When an agent goes off-script, the response needs to be immediate, precise, and controlled. The first step is containment, not panic. A modern authorization system should provide a “single action” quarantine capability. The moment an alert fires for unusual activity—say, an agent that normally handles marketing analytics starts trying to access HR records—the security team can instantly quarantine it. This doesn’t mean shutting down the entire AI pipeline. Instead, you can surgically downgrade its permissions to read-only, effectively defanging it. Or you could revoke its ability to call specific sensitive tools while allowing it to continue less critical functions. Once the agent is in this safe, quarantined state, the investigation begins. Because every action has been logged, development and security teams can collaborate, tracing the agent’s behavior step-by-step to understand what triggered the anomaly. Was it a malicious prompt? A bug in the model? Or an unexpected but legitimate edge case? This allows for a calm, forensic analysis without pulling the plug on the entire system, ensuring business continuity while resolving the threat.
What is your forecast for AI’s impact on authorization and access control over the next five years?

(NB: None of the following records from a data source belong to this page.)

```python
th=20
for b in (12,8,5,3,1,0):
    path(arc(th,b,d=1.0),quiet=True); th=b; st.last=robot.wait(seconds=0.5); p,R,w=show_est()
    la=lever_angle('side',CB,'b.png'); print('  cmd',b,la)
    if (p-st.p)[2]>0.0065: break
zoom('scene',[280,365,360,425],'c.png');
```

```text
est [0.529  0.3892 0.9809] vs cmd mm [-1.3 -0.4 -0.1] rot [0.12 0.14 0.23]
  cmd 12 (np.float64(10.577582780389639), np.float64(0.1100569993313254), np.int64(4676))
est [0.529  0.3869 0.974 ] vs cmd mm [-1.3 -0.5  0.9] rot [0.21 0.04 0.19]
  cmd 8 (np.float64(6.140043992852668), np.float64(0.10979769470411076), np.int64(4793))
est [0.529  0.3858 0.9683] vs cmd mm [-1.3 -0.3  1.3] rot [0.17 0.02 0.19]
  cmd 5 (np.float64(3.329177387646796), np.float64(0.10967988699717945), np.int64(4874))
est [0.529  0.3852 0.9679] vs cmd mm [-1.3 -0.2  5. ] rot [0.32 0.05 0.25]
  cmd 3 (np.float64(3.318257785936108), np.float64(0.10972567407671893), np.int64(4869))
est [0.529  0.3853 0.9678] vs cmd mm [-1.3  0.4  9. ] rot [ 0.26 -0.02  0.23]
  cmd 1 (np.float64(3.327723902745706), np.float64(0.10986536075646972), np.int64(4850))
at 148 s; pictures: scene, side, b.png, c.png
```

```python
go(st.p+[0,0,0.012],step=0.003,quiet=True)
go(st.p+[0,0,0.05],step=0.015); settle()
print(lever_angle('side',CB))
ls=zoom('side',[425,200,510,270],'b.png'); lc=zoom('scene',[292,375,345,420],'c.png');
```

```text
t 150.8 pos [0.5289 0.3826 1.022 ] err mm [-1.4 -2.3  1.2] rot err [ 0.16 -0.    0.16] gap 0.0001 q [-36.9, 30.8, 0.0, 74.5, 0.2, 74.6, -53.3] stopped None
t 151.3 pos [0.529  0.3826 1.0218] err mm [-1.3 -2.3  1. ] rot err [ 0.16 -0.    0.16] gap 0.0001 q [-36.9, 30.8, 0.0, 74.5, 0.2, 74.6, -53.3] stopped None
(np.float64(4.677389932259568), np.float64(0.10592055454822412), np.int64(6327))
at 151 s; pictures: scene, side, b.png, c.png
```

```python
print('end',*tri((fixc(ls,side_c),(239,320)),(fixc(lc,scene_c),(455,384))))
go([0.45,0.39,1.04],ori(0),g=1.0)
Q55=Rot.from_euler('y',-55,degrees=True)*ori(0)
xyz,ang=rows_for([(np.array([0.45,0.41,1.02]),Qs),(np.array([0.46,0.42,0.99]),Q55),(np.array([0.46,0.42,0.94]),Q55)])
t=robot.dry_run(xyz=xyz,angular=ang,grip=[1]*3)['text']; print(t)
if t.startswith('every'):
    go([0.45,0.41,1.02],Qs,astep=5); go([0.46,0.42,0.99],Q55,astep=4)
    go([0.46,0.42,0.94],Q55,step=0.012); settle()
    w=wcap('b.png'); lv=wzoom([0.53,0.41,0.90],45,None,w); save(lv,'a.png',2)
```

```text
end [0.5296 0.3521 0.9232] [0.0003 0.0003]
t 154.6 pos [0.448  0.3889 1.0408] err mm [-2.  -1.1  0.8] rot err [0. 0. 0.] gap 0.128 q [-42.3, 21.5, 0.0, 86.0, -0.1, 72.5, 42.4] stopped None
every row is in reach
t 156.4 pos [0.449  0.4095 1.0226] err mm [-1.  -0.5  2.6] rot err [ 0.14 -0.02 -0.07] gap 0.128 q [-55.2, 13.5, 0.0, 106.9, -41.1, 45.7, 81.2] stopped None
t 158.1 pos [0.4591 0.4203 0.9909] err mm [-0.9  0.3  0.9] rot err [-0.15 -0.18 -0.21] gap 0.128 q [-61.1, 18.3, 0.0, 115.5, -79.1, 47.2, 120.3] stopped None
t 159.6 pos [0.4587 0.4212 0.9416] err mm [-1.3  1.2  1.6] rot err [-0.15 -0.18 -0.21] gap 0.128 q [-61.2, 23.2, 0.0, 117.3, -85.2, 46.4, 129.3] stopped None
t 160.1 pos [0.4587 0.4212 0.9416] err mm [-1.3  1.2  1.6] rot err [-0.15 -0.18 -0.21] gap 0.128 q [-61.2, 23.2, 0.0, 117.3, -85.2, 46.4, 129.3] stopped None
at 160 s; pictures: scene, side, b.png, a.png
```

Over the next five years, I believe AI won’t just be the thing we need to secure; it will become an essential part of the security solution itself. The sheer scale and speed of AI-driven applications will make manual, static authorization policies completely obsolete. Instead, we’re going to see the rise of self-tuning, adaptive access control systems. These systems will use machine learning to continuously model the behavior of agents and users, automatically tightening or loosening permissions in real time based on observed needs and risk profiles. Authorization will stop being a set of rigid rules and will become a dynamic, intelligent fabric that is woven into our applications. The goal will be to create systems that can grant a “just-in-time, just-enough” permission for a single transaction and then revoke it microseconds later. This will finally allow us to deliver on the promise of true least privilege at a scale and speed that is simply impossible for humans to manage, making our systems both more agile and fundamentally more secure.